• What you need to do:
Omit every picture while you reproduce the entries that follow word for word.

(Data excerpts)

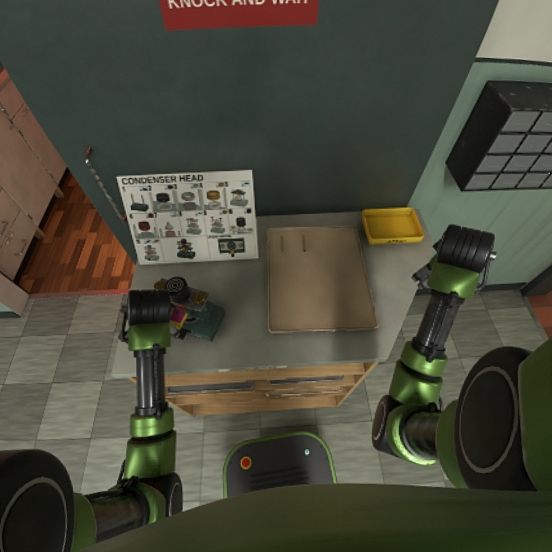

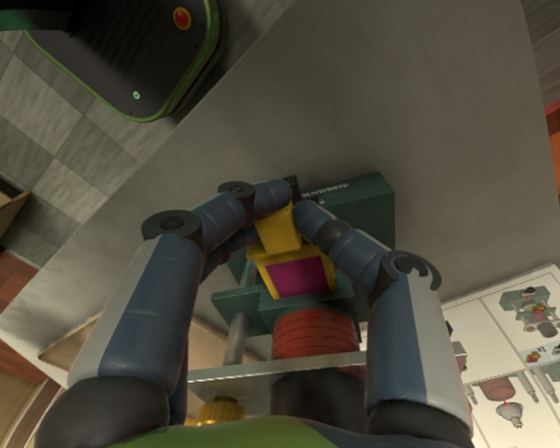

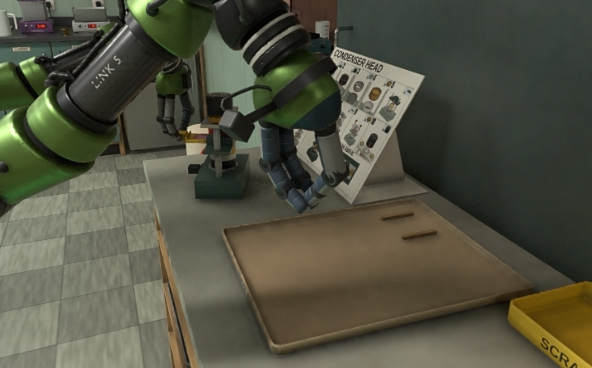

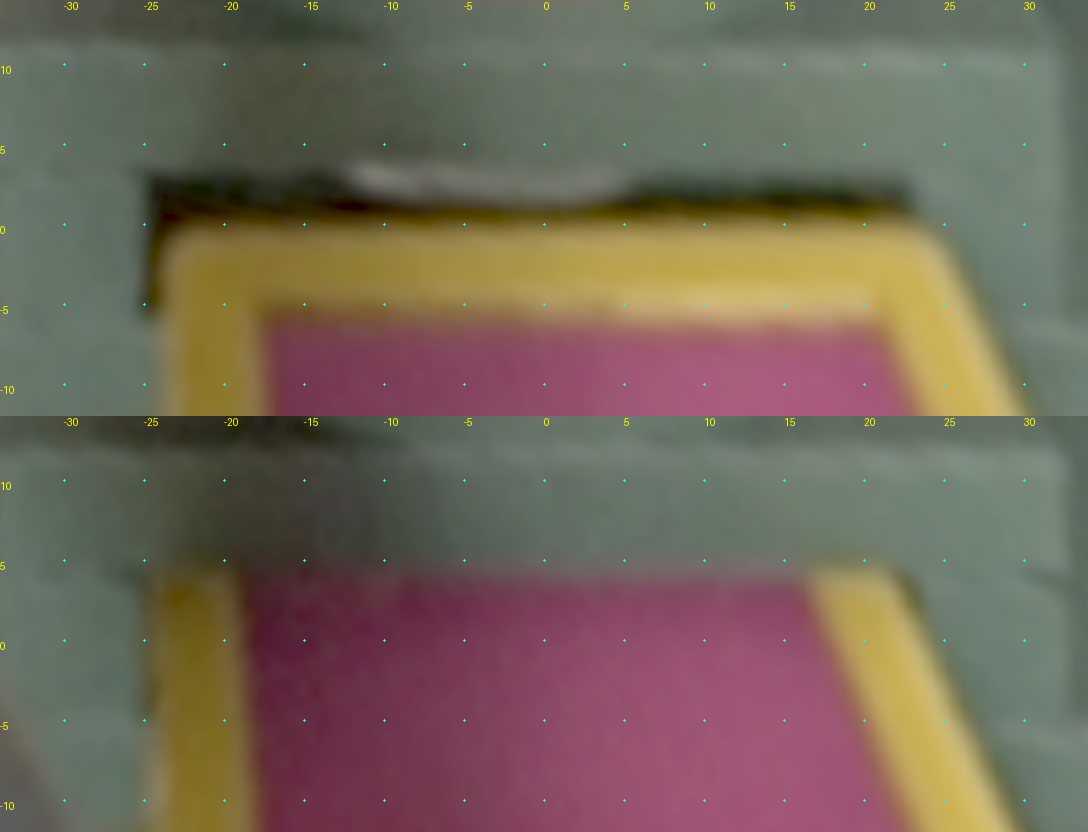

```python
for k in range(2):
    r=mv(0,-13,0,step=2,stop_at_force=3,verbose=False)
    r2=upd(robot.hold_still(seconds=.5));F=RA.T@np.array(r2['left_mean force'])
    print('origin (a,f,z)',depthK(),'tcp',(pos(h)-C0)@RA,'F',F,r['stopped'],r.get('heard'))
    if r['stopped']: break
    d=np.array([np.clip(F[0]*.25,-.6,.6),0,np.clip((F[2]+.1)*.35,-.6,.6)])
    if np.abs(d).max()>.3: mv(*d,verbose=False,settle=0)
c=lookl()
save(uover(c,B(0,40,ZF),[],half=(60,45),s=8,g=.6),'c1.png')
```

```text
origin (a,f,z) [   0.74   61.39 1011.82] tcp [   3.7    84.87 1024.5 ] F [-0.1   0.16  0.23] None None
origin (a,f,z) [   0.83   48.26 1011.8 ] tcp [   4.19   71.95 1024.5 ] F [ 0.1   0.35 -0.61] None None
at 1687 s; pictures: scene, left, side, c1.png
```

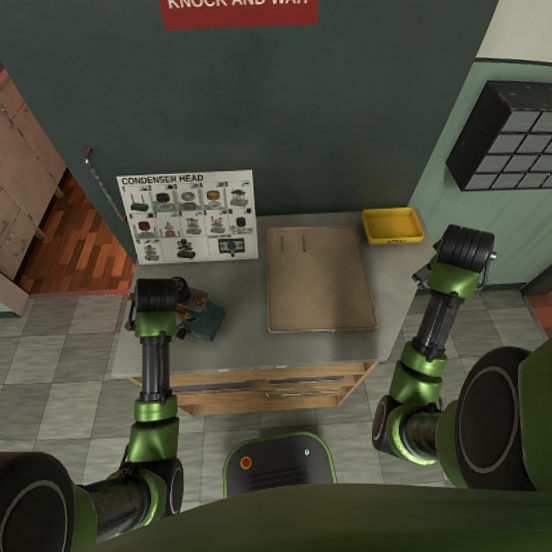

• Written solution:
```python
for k in range(2):
    r=mv(0,-13,0,step=2,stop_at_force=3,verbose=False)
    r2=upd(robot.hold_still(seconds=.5));F=RA.T@np.array(r2['left_mean force'])
    print('origin (a,f,z)',depthK(),'tcp',(pos(h)-C0)@RA,'F',F,r['stopped'],r.get('heard'))
    if r['stopped']: break
    d=np.array([np.clip(F[0]*.25,-.6,.6),0,np.clip((F[2]+.1)*.35,-.6,.6)])
    if np.abs(d).max()>.3: mv(*d,verbose=False,settle=0)
c=lookl()
save(uover(c,B(0,40,ZF),[],half=(60,45),s=8,g=.6),'c1.png')
```

```text
origin (a,f,z) [   0.74   61.39 1011.82] tcp [   3.7    84.87 1024.5 ] F [-0.1   0.16  0.23] None None
origin (a,f,z) [   0.83   48.26 1011.8 ] tcp [   4.19   71.95 1024.5 ] F [ 0.1   0.35 -0.61] None None
at 1687 s; pictures: scene, left, side, c1.png
```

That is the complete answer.